It should also be noted that in the embodiment of the disclosure, after determining the prediction value of the current block, a reconstructed value of the current block may also be restored. In some embodiments, the method may further include the following operations. The bitstream is decoded to determine a prediction residual of the current block. The reconstructed value of the current block is determined according to the prediction value of the current block and the prediction residual of the current block.

In a specific embodiment, the operation of determining the reconstructed value of the current block according to the prediction value of the current block and the prediction residual of the current block may include the following operations. An addition operation is performed on the prediction value of the current block and the prediction residual of the current block, to determine the reconstructed value of the current block.

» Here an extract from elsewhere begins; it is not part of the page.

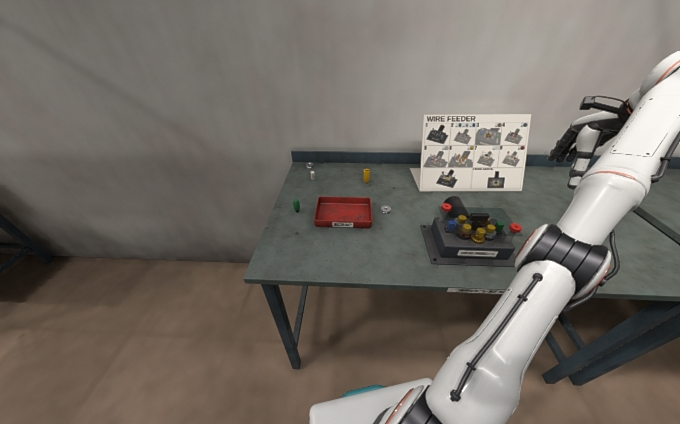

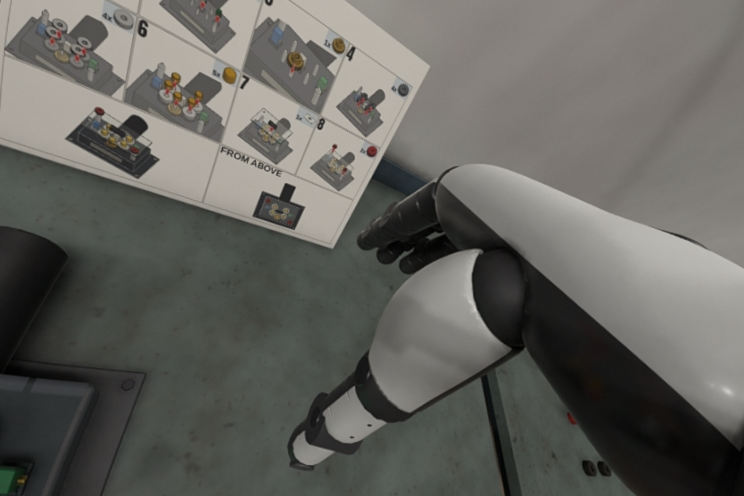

It should also be noted that in the embodiment of the disclosure, whether the IBC is applied to the current block or whether the current block is used for the filter model, may be determined by different syntax element identification information here. In some embodiments, the method may further include the following operations. The bitstream is decoded to determine a value of first syntax element identification information.

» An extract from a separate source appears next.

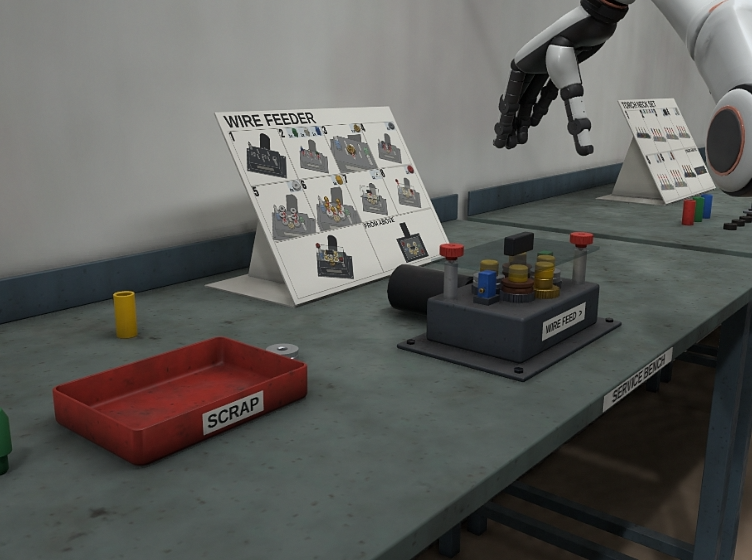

If the first syntax element identification information indicates that IBC is applied to the current block, the bitstream is decoded to determine a value of second syntax element identification information.

If the second syntax element identification information indicates that a filter model is applied to the current block, operations of filtering the reference block according to the model parameters, and determining the filtered reference block; and determining the prediction value of the current block according to the filtered reference block are performed.

Further, in some embodiments, the method may further include the following operation. If the second syntax element identification information indicates that the filter model is not applied to the current block, a reconstructed sample value in the reference block is used as the prediction value of the current block.

In the embodiment of the disclosure, as to the first syntax element identification information, if the value of the first syntax element identification information is a first value, it is determined that the first syntax element identification information indicates that the IBC is applied to the current block; or, if the value of the first syntax element identification information is a second value, it is determined that the first syntax element identification information indicates that the IBC is not applied to the current block.

In the embodiment of the disclosure, as to the second syntax element identification information, if the value of the second syntax element identification information is a first value, it is determined that the second syntax element identification information indicates that the filter model is applied to the current block; or, if the value of the second syntax element identification information is a second value, it is determined that the second syntax element identification information indicates that the filter model is not applied to the current block.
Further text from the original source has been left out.